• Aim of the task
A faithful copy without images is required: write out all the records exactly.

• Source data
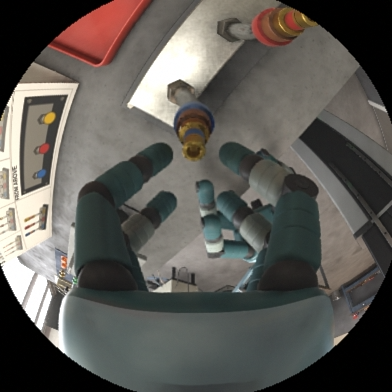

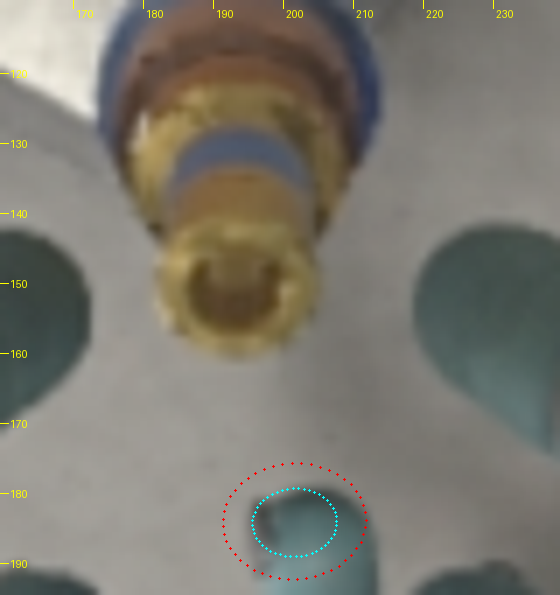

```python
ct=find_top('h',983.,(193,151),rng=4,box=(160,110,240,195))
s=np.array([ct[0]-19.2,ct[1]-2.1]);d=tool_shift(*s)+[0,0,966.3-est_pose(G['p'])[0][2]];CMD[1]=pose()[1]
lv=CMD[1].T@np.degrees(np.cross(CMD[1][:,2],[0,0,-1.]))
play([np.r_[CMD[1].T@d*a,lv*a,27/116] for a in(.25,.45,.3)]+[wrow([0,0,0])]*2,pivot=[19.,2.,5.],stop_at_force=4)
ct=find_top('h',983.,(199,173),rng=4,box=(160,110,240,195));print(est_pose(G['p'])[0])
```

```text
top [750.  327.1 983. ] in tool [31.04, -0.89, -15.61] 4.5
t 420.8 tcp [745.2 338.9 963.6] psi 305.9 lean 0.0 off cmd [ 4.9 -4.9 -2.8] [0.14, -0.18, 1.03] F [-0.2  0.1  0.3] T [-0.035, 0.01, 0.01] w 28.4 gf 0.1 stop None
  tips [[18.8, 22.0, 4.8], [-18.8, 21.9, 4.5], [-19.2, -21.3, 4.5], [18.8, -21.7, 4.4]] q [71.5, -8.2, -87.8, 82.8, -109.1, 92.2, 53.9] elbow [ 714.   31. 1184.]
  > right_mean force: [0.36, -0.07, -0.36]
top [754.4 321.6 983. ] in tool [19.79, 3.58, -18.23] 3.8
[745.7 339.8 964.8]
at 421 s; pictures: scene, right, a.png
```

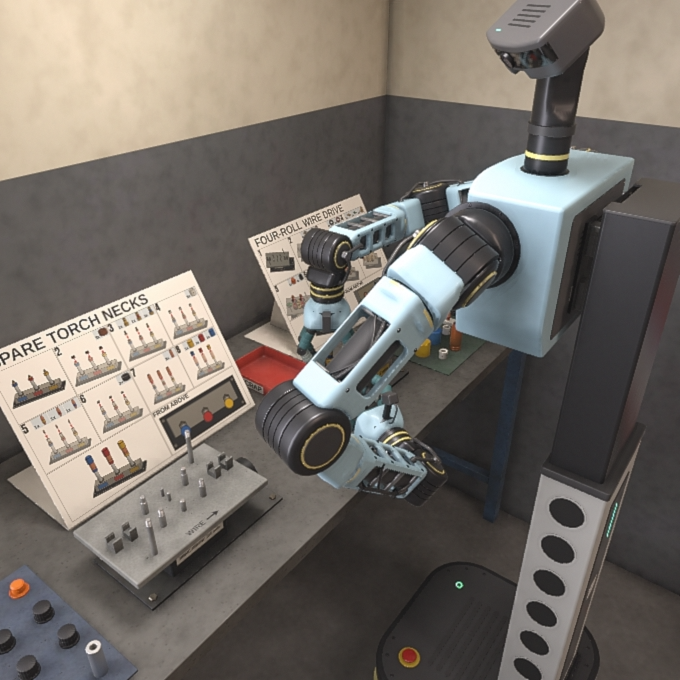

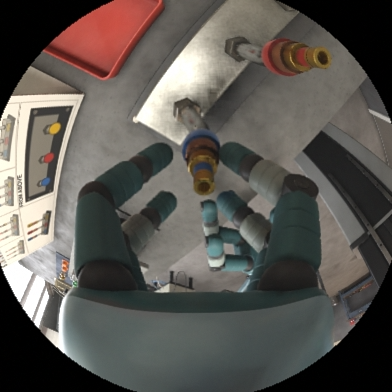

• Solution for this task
```python
ct=find_top('h',983.,(193,151),rng=4,box=(160,110,240,195))
s=np.array([ct[0]-19.2,ct[1]-2.1]);d=tool_shift(*s)+[0,0,966.3-est_pose(G['p'])[0][2]];CMD[1]=pose()[1]
lv=CMD[1].T@np.degrees(np.cross(CMD[1][:,2],[0,0,-1.]))
play([np.r_[CMD[1].T@d*a,lv*a,27/116] for a in(.25,.45,.3)]+[wrow([0,0,0])]*2,pivot=[19.,2.,5.],stop_at_force=4)
ct=find_top('h',983.,(199,173),rng=4,box=(160,110,240,195));print(est_pose(G['p'])[0])
```

```text
top [750.  327.1 983. ] in tool [31.04, -0.89, -15.61] 4.5
t 420.8 tcp [745.2 338.9 963.6] psi 305.9 lean 0.0 off cmd [ 4.9 -4.9 -2.8] [0.14, -0.18, 1.03] F [-0.2  0.1  0.3] T [-0.035, 0.01, 0.01] w 28.4 gf 0.1 stop None
  tips [[18.8, 22.0, 4.8], [-18.8, 21.9, 4.5], [-19.2, -21.3, 4.5], [18.8, -21.7, 4.4]] q [71.5, -8.2, -87.8, 82.8, -109.1, 92.2, 53.9] elbow [ 714.   31. 1184.]
  > right_mean force: [0.36, -0.07, -0.36]
top [754.4 321.6 983. ] in tool [19.79, 3.58, -18.23] 3.8
[745.7 339.8 964.8]
at 421 s; pictures: scene, right, a.png
```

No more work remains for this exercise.